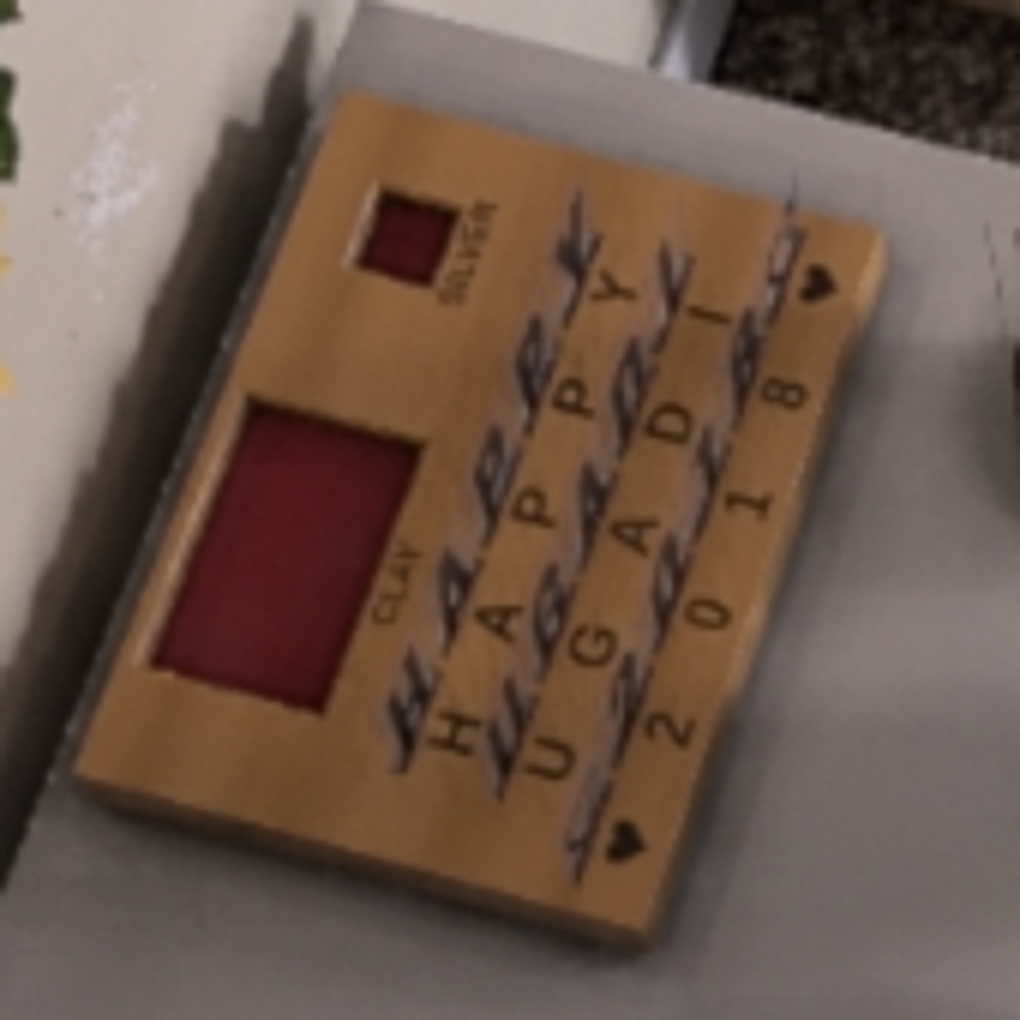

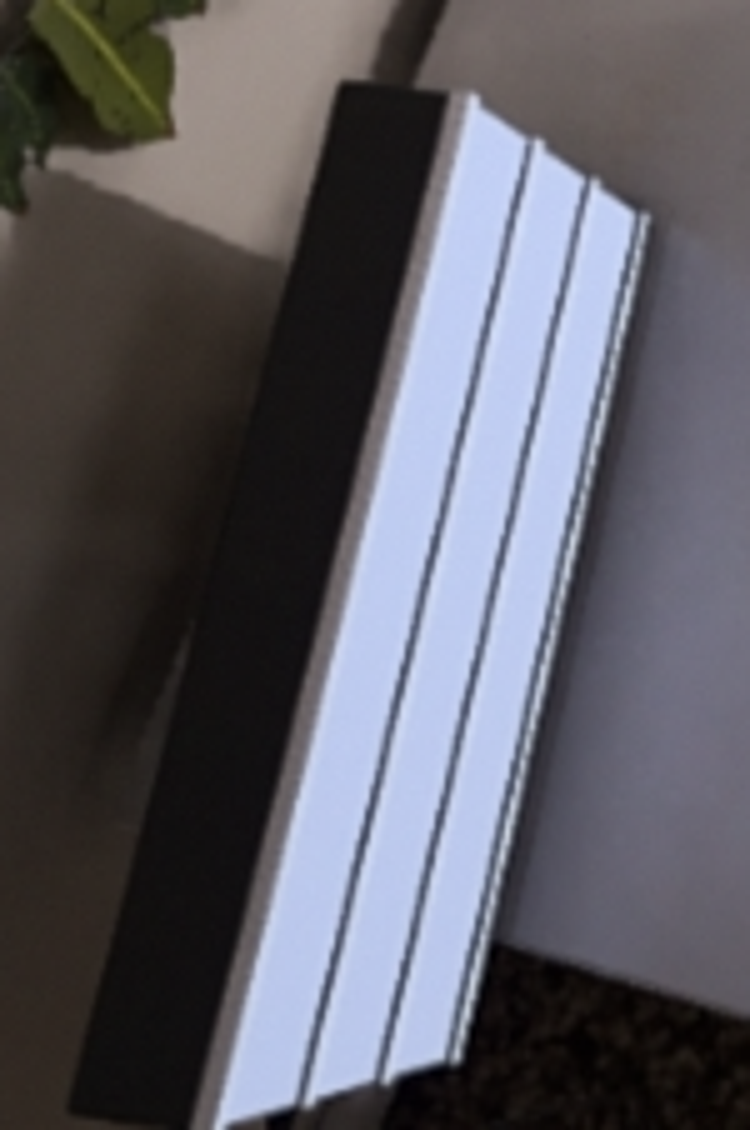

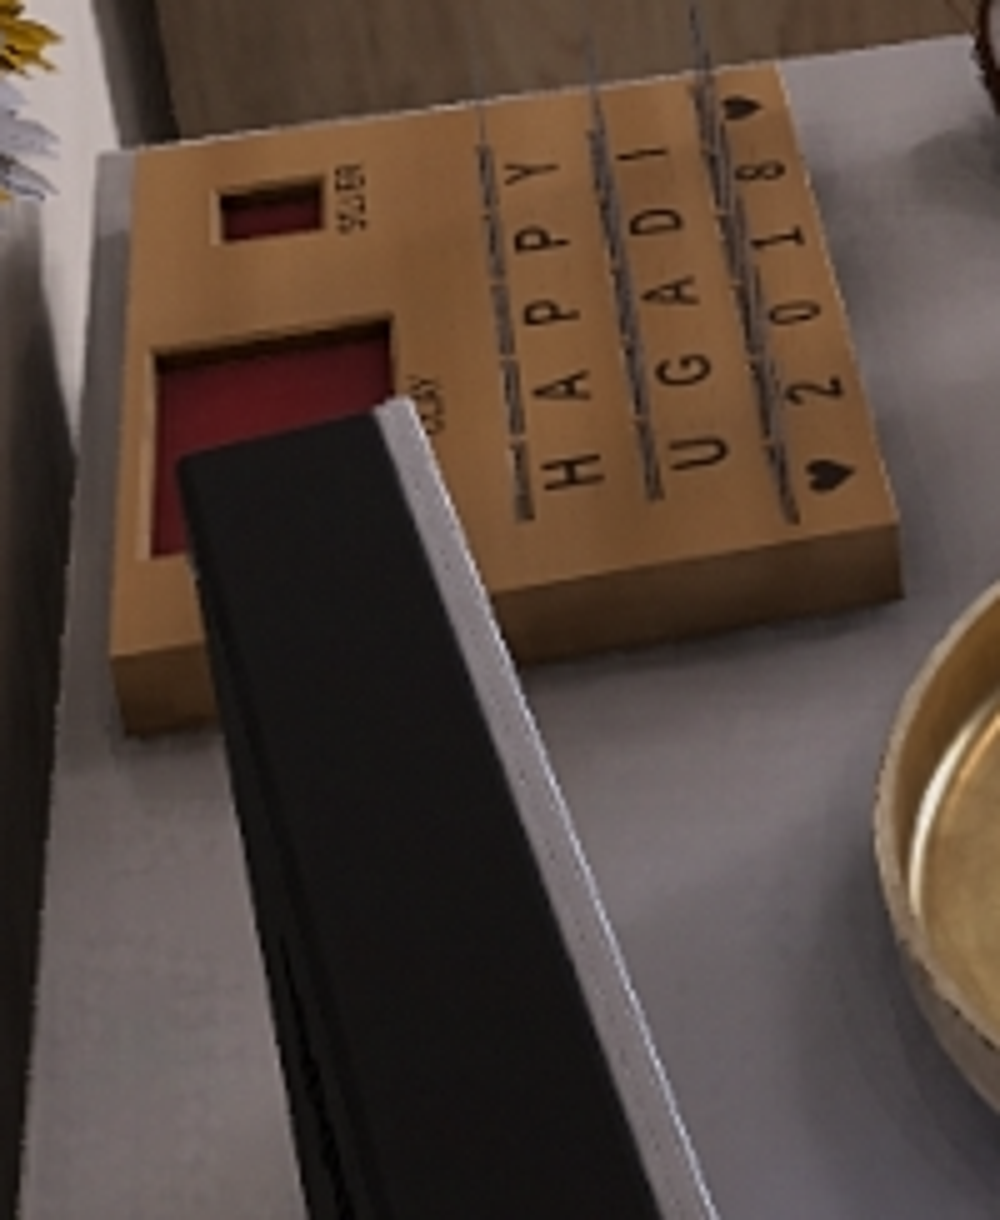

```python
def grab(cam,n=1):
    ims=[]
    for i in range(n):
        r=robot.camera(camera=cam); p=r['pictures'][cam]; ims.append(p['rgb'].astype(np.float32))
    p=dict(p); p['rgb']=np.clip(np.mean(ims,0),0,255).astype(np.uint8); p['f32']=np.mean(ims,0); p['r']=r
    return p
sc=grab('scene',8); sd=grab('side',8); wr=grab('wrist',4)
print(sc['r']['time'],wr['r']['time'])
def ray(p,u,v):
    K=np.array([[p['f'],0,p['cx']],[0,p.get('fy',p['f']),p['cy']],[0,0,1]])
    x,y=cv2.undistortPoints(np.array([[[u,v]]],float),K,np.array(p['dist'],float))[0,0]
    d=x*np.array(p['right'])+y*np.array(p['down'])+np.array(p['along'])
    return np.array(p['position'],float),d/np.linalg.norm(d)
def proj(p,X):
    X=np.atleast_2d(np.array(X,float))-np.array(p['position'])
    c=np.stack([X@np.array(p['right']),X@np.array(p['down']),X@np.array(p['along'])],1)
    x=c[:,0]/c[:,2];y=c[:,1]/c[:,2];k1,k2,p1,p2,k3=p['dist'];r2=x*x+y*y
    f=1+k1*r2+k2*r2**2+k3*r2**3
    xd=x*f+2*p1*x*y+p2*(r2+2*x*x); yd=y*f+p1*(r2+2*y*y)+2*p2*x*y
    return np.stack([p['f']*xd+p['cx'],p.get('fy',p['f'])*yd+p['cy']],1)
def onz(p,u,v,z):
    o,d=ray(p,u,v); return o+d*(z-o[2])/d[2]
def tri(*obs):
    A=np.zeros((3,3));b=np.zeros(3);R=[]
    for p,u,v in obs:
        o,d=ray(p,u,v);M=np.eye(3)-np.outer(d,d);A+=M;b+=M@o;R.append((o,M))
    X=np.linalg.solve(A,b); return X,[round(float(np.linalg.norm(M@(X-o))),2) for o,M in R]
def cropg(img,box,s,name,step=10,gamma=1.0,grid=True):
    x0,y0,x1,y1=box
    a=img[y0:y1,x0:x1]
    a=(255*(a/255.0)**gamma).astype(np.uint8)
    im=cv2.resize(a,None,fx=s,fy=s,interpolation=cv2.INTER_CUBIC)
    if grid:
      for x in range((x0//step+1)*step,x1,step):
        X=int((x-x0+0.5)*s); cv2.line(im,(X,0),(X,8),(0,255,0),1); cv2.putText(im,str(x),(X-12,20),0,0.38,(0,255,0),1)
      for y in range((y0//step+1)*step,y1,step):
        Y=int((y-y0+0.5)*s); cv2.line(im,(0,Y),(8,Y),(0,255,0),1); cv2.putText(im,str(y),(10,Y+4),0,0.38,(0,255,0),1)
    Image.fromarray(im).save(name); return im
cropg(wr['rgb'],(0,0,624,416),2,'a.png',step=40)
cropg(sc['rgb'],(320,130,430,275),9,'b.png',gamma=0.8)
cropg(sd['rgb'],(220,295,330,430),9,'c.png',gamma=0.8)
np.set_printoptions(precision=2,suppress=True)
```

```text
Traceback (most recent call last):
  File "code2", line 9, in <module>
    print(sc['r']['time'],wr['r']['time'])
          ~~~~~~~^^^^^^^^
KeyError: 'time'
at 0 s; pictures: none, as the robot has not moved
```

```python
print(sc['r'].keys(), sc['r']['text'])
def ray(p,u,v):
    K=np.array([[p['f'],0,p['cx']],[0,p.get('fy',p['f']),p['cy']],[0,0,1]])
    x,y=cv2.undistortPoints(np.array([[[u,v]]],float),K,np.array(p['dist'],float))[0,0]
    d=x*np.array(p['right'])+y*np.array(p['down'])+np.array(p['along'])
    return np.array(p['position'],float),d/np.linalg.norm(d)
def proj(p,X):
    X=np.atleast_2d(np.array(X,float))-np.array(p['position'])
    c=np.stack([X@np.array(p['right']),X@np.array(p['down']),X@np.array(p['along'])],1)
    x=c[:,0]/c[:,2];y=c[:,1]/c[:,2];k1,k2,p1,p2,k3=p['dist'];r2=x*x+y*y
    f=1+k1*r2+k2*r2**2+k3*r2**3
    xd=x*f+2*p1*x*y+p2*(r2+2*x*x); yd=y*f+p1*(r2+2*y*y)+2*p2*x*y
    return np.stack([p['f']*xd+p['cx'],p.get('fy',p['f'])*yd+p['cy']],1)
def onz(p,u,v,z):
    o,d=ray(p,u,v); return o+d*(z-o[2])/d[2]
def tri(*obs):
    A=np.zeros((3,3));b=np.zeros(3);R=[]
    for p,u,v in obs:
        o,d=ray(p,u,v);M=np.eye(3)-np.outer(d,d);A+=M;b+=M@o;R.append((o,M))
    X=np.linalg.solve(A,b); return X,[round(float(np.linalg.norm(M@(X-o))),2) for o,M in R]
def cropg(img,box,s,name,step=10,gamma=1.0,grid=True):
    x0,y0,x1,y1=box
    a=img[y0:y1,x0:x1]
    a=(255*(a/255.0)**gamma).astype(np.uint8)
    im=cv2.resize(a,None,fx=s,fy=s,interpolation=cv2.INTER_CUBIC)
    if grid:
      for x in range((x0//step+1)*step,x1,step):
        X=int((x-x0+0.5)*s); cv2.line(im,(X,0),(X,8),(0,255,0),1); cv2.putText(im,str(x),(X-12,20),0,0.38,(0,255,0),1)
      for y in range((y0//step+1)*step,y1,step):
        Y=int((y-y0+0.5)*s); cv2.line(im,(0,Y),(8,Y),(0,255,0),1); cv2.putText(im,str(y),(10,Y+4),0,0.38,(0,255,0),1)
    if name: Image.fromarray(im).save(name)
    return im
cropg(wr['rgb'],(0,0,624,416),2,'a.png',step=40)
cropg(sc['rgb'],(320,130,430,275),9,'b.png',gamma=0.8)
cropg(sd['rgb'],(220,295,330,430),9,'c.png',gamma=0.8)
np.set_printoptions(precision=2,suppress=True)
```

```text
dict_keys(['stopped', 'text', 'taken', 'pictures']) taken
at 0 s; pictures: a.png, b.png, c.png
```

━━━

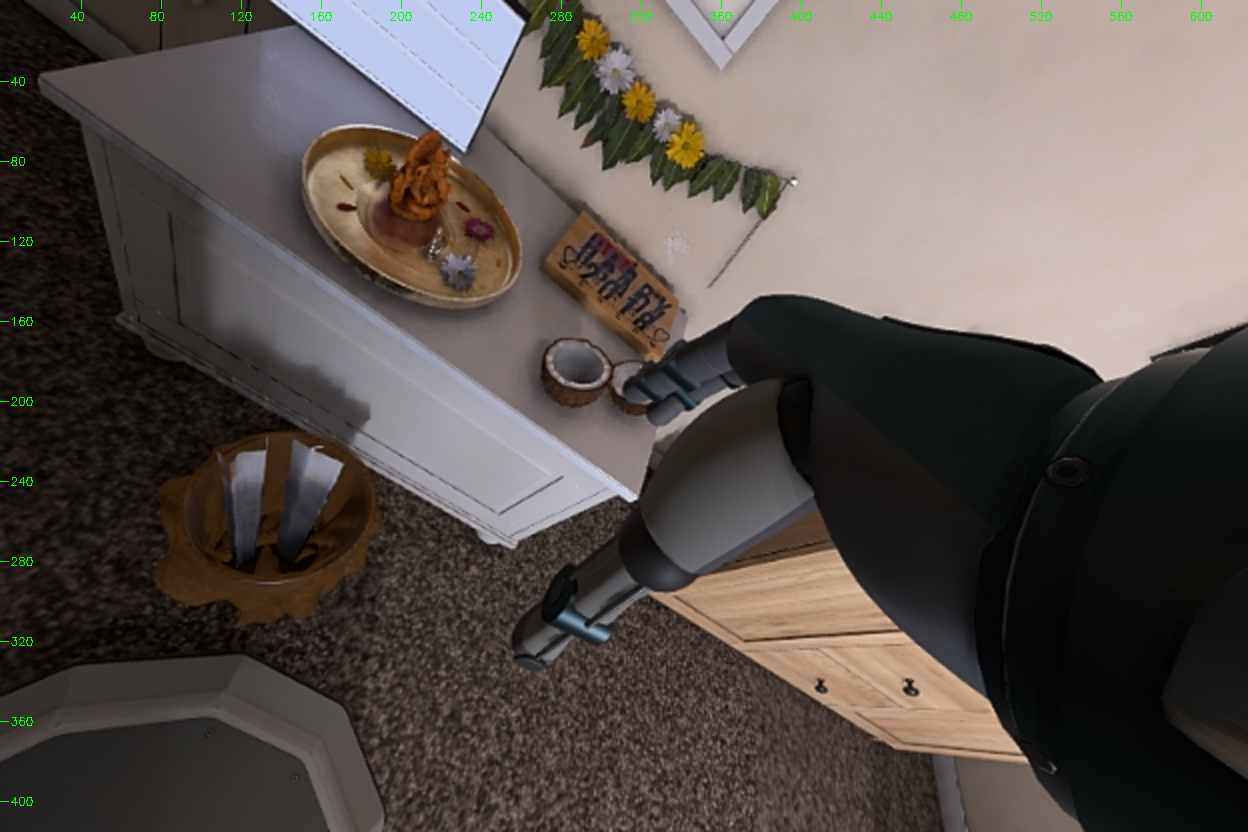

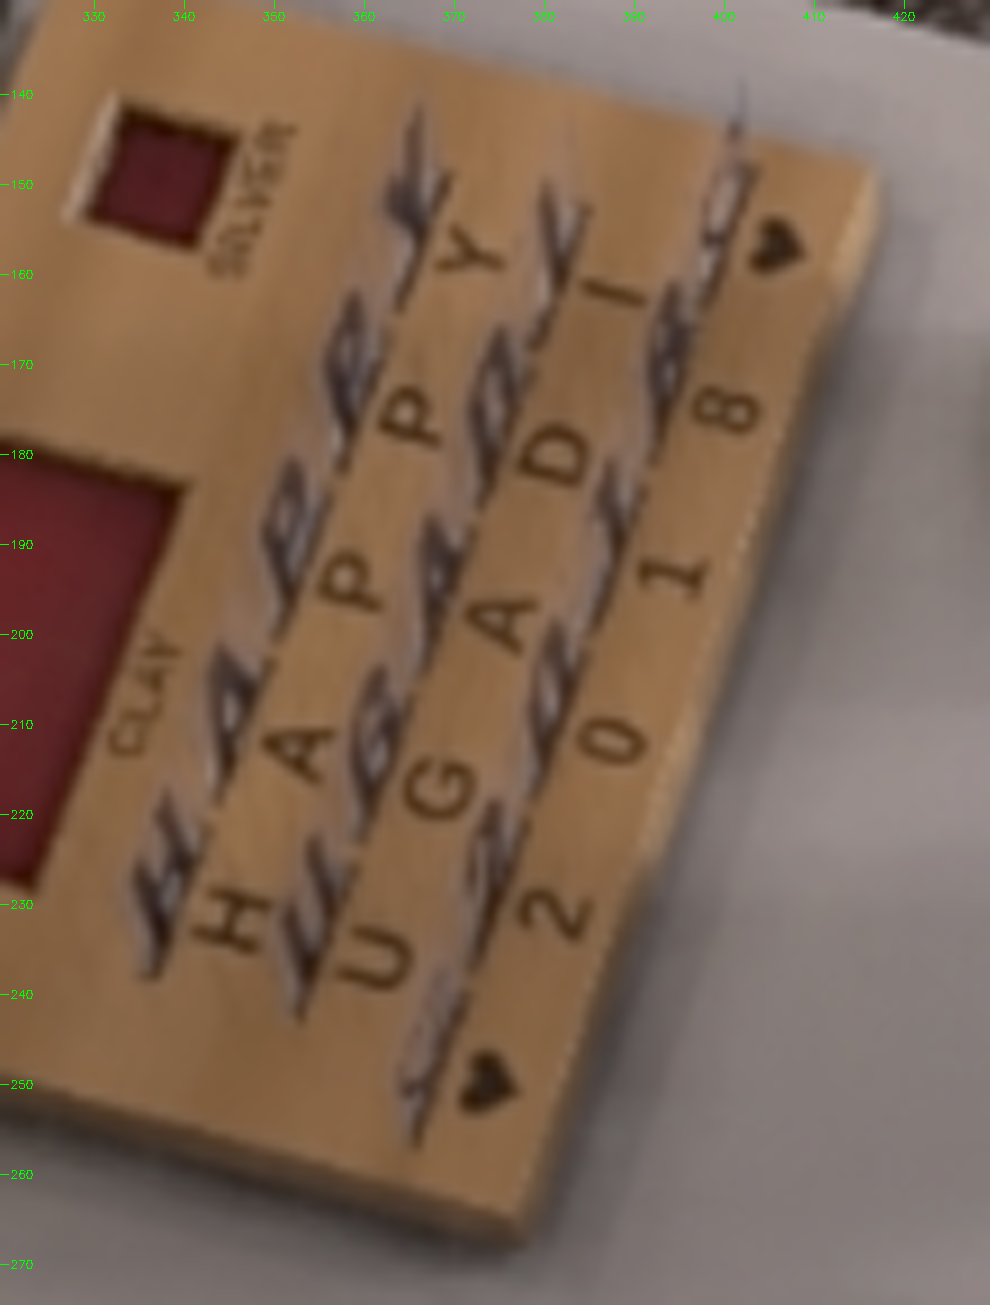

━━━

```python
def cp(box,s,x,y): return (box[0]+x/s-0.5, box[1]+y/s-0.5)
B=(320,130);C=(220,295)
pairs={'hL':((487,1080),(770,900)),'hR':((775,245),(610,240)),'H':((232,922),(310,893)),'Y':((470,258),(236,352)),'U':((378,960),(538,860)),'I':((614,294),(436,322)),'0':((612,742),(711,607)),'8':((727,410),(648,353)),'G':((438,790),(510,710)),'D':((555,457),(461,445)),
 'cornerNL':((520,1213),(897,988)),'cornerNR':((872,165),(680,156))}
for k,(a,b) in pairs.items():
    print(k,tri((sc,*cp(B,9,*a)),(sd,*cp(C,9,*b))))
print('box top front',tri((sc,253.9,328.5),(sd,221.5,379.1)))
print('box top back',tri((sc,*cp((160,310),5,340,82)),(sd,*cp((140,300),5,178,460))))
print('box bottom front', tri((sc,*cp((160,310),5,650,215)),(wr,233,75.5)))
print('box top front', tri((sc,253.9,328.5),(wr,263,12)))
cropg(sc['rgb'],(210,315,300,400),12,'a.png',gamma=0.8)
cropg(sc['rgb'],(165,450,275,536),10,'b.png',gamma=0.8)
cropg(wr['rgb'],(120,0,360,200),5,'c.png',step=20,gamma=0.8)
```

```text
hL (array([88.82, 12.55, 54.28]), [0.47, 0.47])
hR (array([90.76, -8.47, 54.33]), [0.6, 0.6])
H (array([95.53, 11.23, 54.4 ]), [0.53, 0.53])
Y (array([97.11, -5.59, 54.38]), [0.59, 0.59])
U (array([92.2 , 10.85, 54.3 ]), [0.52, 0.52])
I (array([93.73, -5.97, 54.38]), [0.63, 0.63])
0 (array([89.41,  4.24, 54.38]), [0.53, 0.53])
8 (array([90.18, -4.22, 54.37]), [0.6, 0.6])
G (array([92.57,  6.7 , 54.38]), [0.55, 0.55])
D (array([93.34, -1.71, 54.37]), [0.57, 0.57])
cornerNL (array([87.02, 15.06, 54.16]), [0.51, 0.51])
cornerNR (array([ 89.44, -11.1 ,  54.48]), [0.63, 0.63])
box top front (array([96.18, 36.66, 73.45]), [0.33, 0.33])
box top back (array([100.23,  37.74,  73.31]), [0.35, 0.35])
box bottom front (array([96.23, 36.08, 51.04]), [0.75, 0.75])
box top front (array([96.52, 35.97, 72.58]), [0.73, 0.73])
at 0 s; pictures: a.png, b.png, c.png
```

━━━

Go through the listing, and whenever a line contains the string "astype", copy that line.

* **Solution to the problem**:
        r=robot.camera(camera=cam); p=r['pictures'][cam]; ims.append(p['rgb'].astype(np.float32))
    p=dict(p); p['rgb']=np.clip(np.mean(ims,0),0,255).astype(np.uint8); p['f32']=np.mean(ims,0); p['r']=r
    a=(255*(a/255.0)**gamma).astype(np.uint8)
    a=(255*(a/255.0)**gamma).astype(np.uint8)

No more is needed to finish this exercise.